Colorado launches new pilot program to improve sign language interpreting services in rural areas
The Colorado Commission for the Deaf, Hard of Hearing and Deafblind announced this month a new pilot program meant to help bring improved sign language interpreting services to rural Colorado towns.
Later this month the organization will hold the first three meetings of The Rural Interpreting Services Project — a two-year, $1.4 million pilot program — in Durango, Alamosa and Grand Junction. More locations are expected to be announced at a later date.

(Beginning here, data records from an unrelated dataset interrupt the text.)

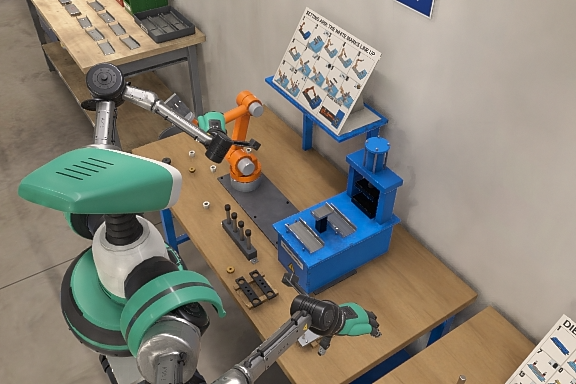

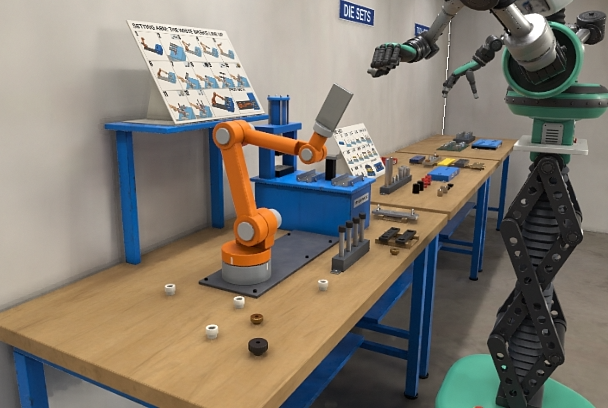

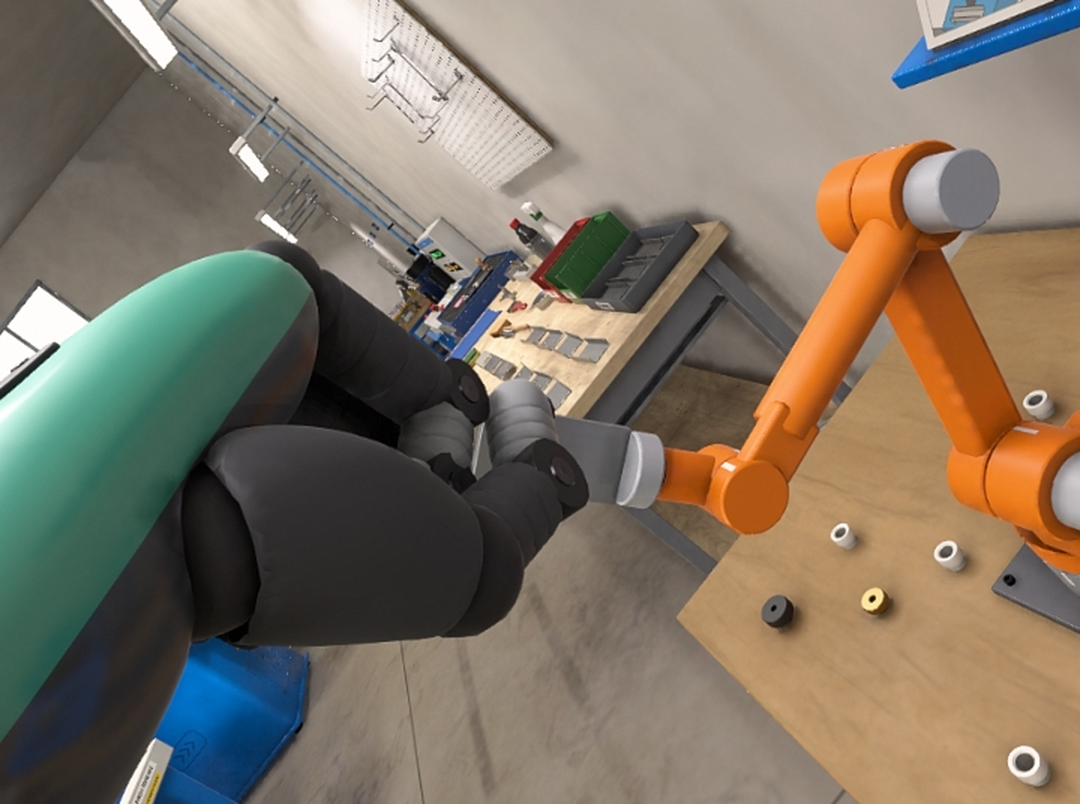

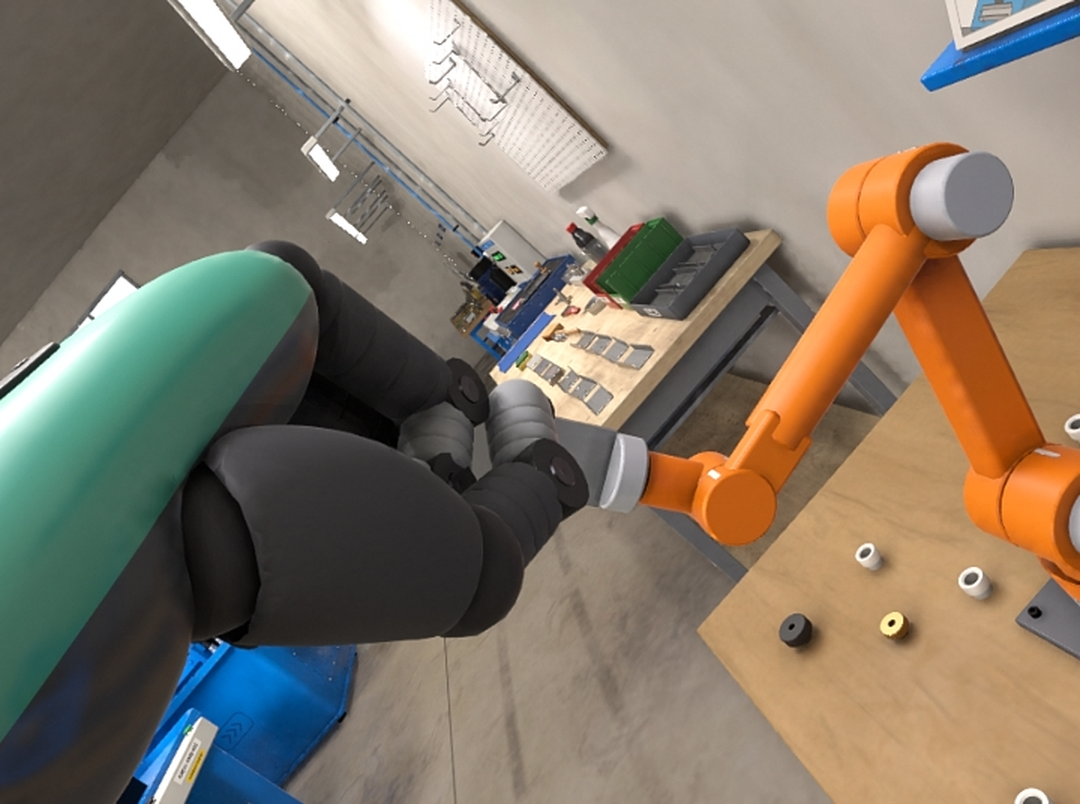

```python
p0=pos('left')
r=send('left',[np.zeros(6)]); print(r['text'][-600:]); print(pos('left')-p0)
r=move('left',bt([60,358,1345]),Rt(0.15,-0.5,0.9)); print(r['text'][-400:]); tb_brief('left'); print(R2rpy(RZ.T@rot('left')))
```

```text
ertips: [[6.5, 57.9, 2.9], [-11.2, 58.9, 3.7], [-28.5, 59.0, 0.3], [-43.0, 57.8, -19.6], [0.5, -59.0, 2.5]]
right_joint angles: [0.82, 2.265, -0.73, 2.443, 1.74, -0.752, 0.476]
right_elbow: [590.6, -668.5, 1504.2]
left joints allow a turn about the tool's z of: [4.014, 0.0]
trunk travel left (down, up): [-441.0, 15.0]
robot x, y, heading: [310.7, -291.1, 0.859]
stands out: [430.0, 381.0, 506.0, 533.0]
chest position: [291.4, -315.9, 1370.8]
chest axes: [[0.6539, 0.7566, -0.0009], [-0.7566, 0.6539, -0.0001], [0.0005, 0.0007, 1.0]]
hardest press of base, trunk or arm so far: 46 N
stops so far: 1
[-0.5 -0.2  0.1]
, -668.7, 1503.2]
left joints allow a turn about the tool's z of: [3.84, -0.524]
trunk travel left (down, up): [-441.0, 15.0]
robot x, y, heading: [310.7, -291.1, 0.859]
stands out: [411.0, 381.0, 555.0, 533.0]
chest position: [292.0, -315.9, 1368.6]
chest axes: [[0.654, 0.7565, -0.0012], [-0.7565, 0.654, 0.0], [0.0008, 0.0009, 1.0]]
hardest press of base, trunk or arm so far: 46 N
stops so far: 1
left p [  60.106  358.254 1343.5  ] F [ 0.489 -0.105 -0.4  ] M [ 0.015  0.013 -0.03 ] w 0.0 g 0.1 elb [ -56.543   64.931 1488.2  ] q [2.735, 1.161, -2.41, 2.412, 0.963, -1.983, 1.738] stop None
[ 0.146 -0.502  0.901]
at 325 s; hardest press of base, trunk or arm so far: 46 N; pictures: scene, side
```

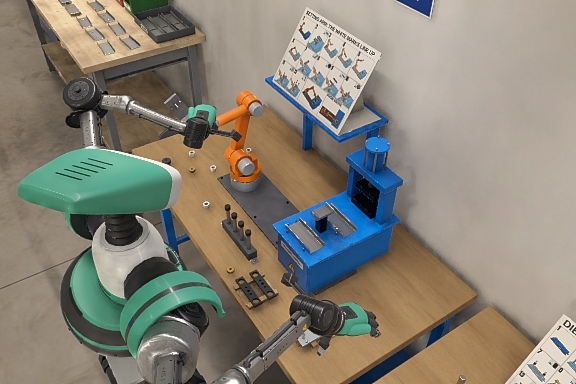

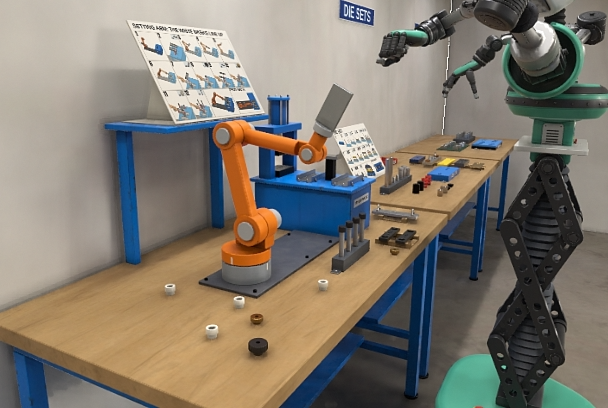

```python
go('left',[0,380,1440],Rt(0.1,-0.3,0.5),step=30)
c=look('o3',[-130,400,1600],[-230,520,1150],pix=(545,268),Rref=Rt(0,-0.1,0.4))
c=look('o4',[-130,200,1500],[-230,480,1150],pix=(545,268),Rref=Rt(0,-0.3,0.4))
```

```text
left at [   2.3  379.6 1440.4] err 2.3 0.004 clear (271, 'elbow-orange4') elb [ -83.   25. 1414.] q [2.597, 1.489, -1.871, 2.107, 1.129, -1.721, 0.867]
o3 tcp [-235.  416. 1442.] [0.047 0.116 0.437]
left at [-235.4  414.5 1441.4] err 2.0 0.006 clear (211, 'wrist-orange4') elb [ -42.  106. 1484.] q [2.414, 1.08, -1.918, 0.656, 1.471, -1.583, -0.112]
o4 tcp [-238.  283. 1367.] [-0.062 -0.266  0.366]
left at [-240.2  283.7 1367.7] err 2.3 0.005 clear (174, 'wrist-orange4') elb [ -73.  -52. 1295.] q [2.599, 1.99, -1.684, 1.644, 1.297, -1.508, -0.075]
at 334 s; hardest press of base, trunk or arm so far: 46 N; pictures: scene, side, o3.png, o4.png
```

The program is meant to address a relative lack of quality access to interpreting services for medical, legal, community and work-related situations by offering sign language interpreters in rural areas at no cost to consumers or service providers. While people living on the Front Range have access to established interpreting services, the services are often an expensive barrier for hearing impaired individuals along the Western Slope and in more rural areas.
The meetings this month will be held from Oct. 25–29, and will include snacks and refreshments. The first meetings will be on Oct. 25 at the Fort Lewis College Center of Southwest Studies in Durango from 5:30-7:30 p.m. The second meeting will be held on Oct. 26 at Adams State University in Alamosa from 2-4 p.m. The third meeting will be on Oct. 29 at the Center for Independence in Grand Junction from 2-4 p.m.